It pays to have a female founder—literally. The companies women create generate more revenue per dollar raised and burn less capital, according to a new report from Female Founders Fund. But female founders still lag behind their male peers in several key fundraising metrics.
Last year, startups with all-female founding teams received only 2.1 percent of venture capital funding, according to the report. In 2014, that figure was slightly higher: 2.4 percent of funding went to all-female teams.
And yet, according to the report, female-founded companies generate 78 cents of revenue for every dollar raised, compared to just 31 cents for male-founded startups. They also “consistently” burn 15 percent less capital, it says. In 2024, startups with female founders burned $270,000 per month on average, while U.S. startups overall burned $320,000 per month. “Female founders continue to do more with less,” the report says, “building lean, high-impact companies in a capital-conscious way.”
Female Founders Fund created the report using data from PitchBook, Crunchbase, Venture Capital Journal, Boston Consulting Group, McKinsey, the Harvard Kennedy School, Insead, and Harvard Business Review, and research by Female Founders Fund MBA associate Varna Vasudevan.
“Obviously, we have a long way to go,” says Anu Duggal, founding partner at Female Founders Fund. But she adds that “there have been some pretty meaningful improvements” since she co-founded the New York City-based fund in 2014. The proportion of funding going to female-founded startups has nearly doubled in the past decade, according to the report, jumping from 11.8 percent in 2014 to 20.6 percent in 2024. Plus, the percentage of women in decision-making positions at VC firms rose over that time period from 6 to 17.
Female founders have also made strides in terms of total deals, initial public offerings, and exits.
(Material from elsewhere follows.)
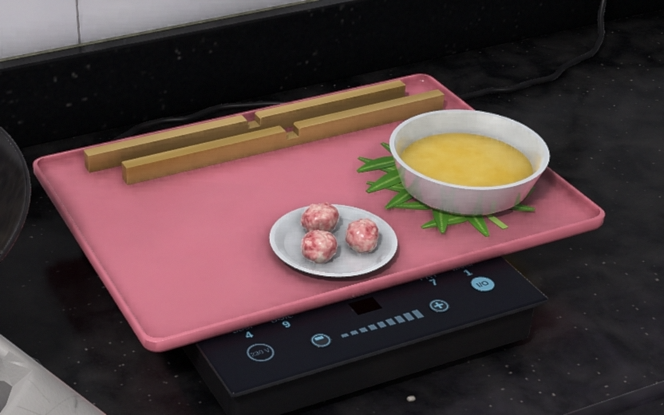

More than 800 all-female teams landed VC deals last year, compared to only 479 in 2014. And the number of women-led companies filing for initial public offerings increased from just two to 14 over the decade.
Duggal’s fund has seen wins over the years, too. “We’ve had multiple exits since launching the fund,” she says. That list includes BentoBox, which Fiserv reportedly acquired for $300 million; Billie, which Edgewell acquired for $310 million; and Eloquii, which Walmart acquired for $100 million.
Now, Duggal says Female Founders Fund has begun backing “second-time exited founders.” She points to the fund’s recent investment in Eloquii co-founder Mariah Chase’s new retail technology company, Ekyam.ai. This “cyclical nature” of investment, Duggal says, is exactly what she sought to create for female founders when she created the fund.